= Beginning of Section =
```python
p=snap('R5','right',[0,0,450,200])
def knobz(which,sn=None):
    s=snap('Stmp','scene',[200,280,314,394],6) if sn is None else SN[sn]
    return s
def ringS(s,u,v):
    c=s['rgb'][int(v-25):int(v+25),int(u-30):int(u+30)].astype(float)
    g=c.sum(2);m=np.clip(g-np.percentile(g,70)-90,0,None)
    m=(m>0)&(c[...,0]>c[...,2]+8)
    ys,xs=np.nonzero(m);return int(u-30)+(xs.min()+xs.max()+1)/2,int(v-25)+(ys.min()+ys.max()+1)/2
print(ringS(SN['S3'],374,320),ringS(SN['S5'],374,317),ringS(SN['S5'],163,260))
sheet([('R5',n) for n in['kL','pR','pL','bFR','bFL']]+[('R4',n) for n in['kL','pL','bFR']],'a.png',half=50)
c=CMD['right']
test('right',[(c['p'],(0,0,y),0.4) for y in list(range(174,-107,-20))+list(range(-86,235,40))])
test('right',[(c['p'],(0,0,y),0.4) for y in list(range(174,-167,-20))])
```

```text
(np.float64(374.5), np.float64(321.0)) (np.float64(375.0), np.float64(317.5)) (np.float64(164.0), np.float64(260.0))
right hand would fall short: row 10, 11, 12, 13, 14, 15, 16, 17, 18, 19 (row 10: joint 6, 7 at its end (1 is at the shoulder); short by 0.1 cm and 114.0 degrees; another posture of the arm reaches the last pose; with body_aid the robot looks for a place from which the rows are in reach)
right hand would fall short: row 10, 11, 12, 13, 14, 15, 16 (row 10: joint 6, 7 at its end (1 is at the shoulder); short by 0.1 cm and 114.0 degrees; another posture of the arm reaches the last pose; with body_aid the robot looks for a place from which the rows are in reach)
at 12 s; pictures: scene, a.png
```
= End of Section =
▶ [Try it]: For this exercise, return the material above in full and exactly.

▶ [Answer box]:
```python
p=snap('R5','right',[0,0,450,200])
def knobz(which,sn=None):
    s=snap('Stmp','scene',[200,280,314,394],6) if sn is None else SN[sn]
    return s
def ringS(s,u,v):
    c=s['rgb'][int(v-25):int(v+25),int(u-30):int(u+30)].astype(float)
    g=c.sum(2);m=np.clip(g-np.percentile(g,70)-90,0,None)
    m=(m>0)&(c[...,0]>c[...,2]+8)
    ys,xs=np.nonzero(m);return int(u-30)+(xs.min()+xs.max()+1)/2,int(v-25)+(ys.min()+ys.max()+1)/2
print(ringS(SN['S3'],374,320),ringS(SN['S5'],374,317),ringS(SN['S5'],163,260))
sheet([('R5',n) for n in['kL','pR','pL','bFR','bFL']]+[('R4',n) for n in['kL','pL','bFR']],'a.png',half=50)
c=CMD['right']
test('right',[(c['p'],(0,0,y),0.4) for y in list(range(174,-107,-20))+list(range(-86,235,40))])
test('right',[(c['p'],(0,0,y),0.4) for y in list(range(174,-167,-20))])
```

```text
(np.float64(374.5), np.float64(321.0)) (np.float64(375.0), np.float64(317.5)) (np.float64(164.0), np.float64(260.0))
right hand would fall short: row 10, 11, 12, 13, 14, 15, 16, 17, 18, 19 (row 10: joint 6, 7 at its end (1 is at the shoulder); short by 0.1 cm and 114.0 degrees; another posture of the arm reaches the last pose; with body_aid the robot looks for a place from which the rows are in reach)
right hand would fall short: row 10, 11, 12, 13, 14, 15, 16 (row 10: joint 6, 7 at its end (1 is at the shoulder); short by 0.1 cm and 114.0 degrees; another posture of the arm reaches the last pose; with body_aid the robot looks for a place from which the rows are in reach)
at 12 s; pictures: scene, a.png
```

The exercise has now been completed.